18. August 2016

Fehlende gesetzliche Grundlage für Videoüberwachung

Baselbieter Gemeinden lassen ihre Schulhöfe überwachen und machen gute Erfahrungen damit. Der Kanton hingegen verzichtet aus rechtlichen Gründen auf Kameras an seinen Schulen.
Der Kanton will kein elektronisches Auge an seinen Schulen, bz Basel, 11.8. von Michel Ecklin


Die Ettinger Primarschule ist ein beliebter Treffpunkt für Jugendliche. Bis vor etwa zehn Jahren führte das immer wieder zu Abfallbergen und Vandalismus. Auch Schlägereien waren keine Seltenheit. Doch seither «ist nichts mehr passiert», sagt der Ettinger Gemeinderat Andreas Stöcklin. Denn die Gemeinde hat im Schulhof feste Videokameras installieren lassen. «Das hatte vorwiegend positive Auswirkungen», sagt Stöcklin, und meint damit die präventive Wirkung, die die sichtbar aufgestellten Kameras offenbar haben. Die Videoüberwachung sieht er als einen Grund unter mehreren an, warum sich die Ettinger Jugendlichen zwar immer noch gerne abends bei der Schule treffen, aber keine unerwünschten Spuren mehr hinterlassen.
Fast so begeistert über die Videoüberwachung der Schulen ist man in Pratteln. Dort stellt die Gemeindepolizei ihre Kameras immer nur temporär in die Höfe der Schulhäuser, im Turnus mit anderen heiklen Orten. Insgesamt kann man jährlich 10 bis 15 Täter dank Videoaufnahmen überführen. Kameras seien ein Mittel unter vielen, die für weniger Littering und Vandalismus gesorgt hätten, betont auch Marcel Schaub, Leiter der Abteilung Sicherheit. «Wenn etwas passiert, hilft eine Videoanlage.»
Auch der Leiter der Sekundarschule Pratteln wollte auf dem Schulareal mit Kameras für Sicherheit sorgen, liess dort Kameras aufstellen – und musste sie abstellen, als der Kanton vor einigen Jahren die Sekundarschulen von den Gemeinden übernahm. Das berichtet der «Prattler Anzeiger» in seiner neusten Ausgabe. Offenbar verzichtet der Kanton in seinen eigenen Schulen auf das, was einige Baselbieter Gemeinden schon seit Jahren mit einigem Erfolg tun, nämlich mit Videokameras Littering und mutwillige Beschädigungen bekämpfen.

Kantonales Reglement fehlt

Deborah Murith, Sprecherin der kantonalen Bildungs-, Kultur- und Sportdirektion (BKSD), bestätigt das, wenn sie sagt: «An den Baselbieter Sekundarschulen gibt es keine Gesamtüberwachungsanlagen». Als Begründung nennt sie die fehlenden gesetzlichen Grundlagen dafür.
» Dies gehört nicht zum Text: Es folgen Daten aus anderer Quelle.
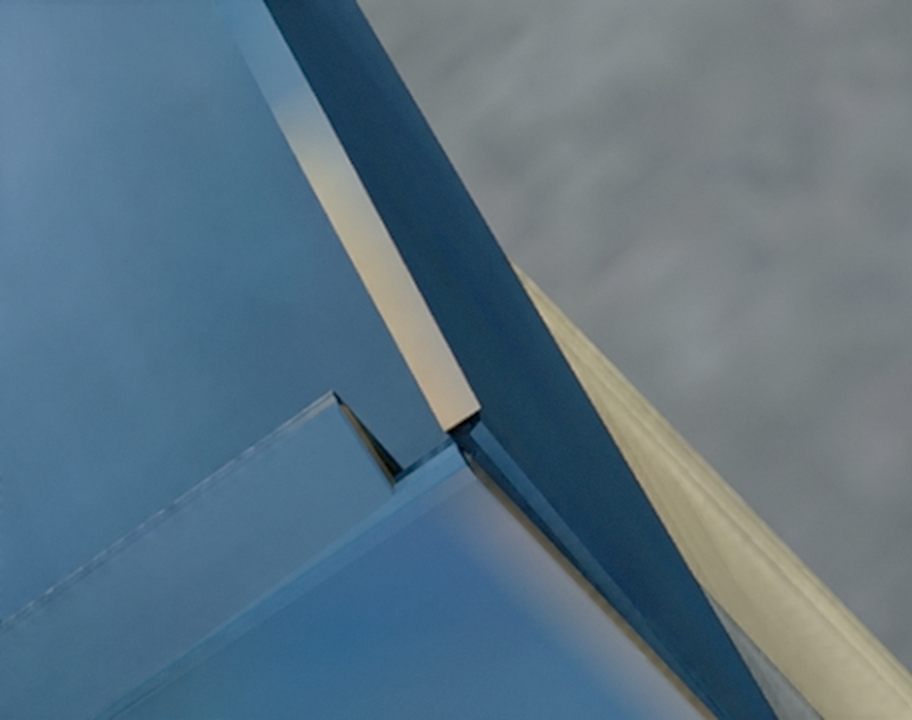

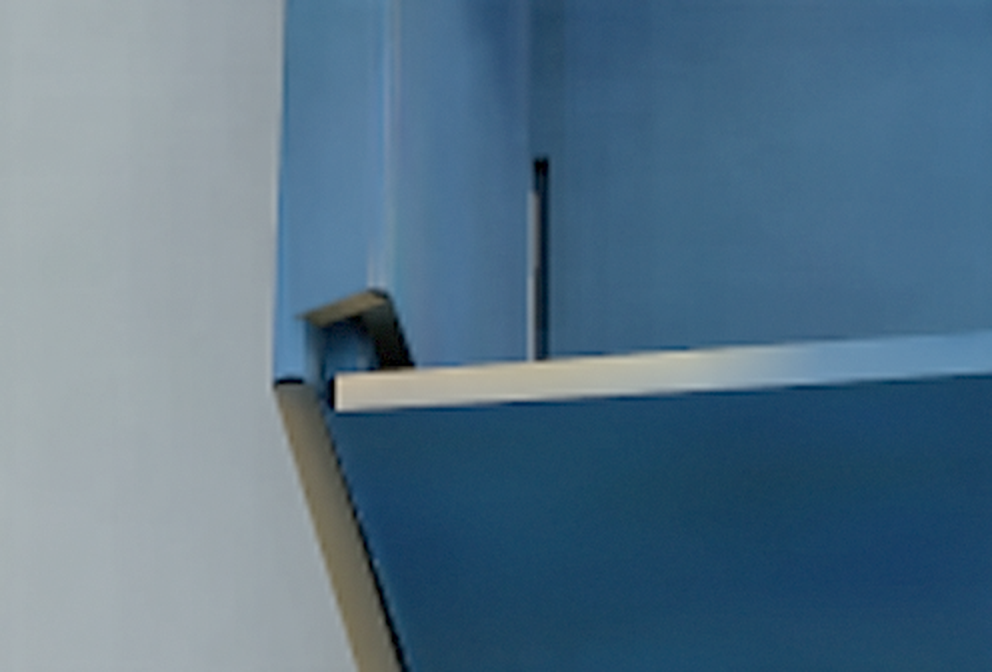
Eine Videoüberwachung müsse zudem immer verhältnismässig sein. «Insofern ist es ausgeschlossen, flächendeckend, beziehungsweise vorsorglich Videoanlagen zu installieren.»
Dabei würde das seit 2014 geltende kantonale Polizeigesetz zumindest einen Teil der juristischen Grundlage für Videoaufnahmen in allen Schulen bereit halten. Gemäss Paragraf 45 dürfen die kantonalen Direktionen ihre Bauten mit Kameras schützen, «zum Schutz von Angestellten oder von Objekten». Das gilt auch für die BKSD. Allerdings bräuchte diese zwingend ein entsprechendes Reglement, das die Details der Videoüberwachung regelt. Ein solches zu beschliessen, wäre Aufgabe der Regierung.
Ähnlich wie in Pratteln, hätte auch die Reinacher Sekundarschule eine Videoanlage erhalten sollen. Das wünschte sich der Gemeinderat, weil es dort viele zerstörte Velos gab. Doch er musste seine Idee aufgeben, weil das Gebäude dem Kanton gehört. Reinach überwacht allerdings auch die eigenen Schulen nicht, weil ein kommunales Reglement fehlt.
In Pratteln sieht Sicherheitschef Schaub kein Problem darin, dass die Sekundarschule nicht videoüberwacht werden kann. Vor zehn Jahren habe es in Pratteln Gangs gegeben und viel Littering und Vandalismus. Heute sei die Situation anders – «aber das kann sich wieder ändern».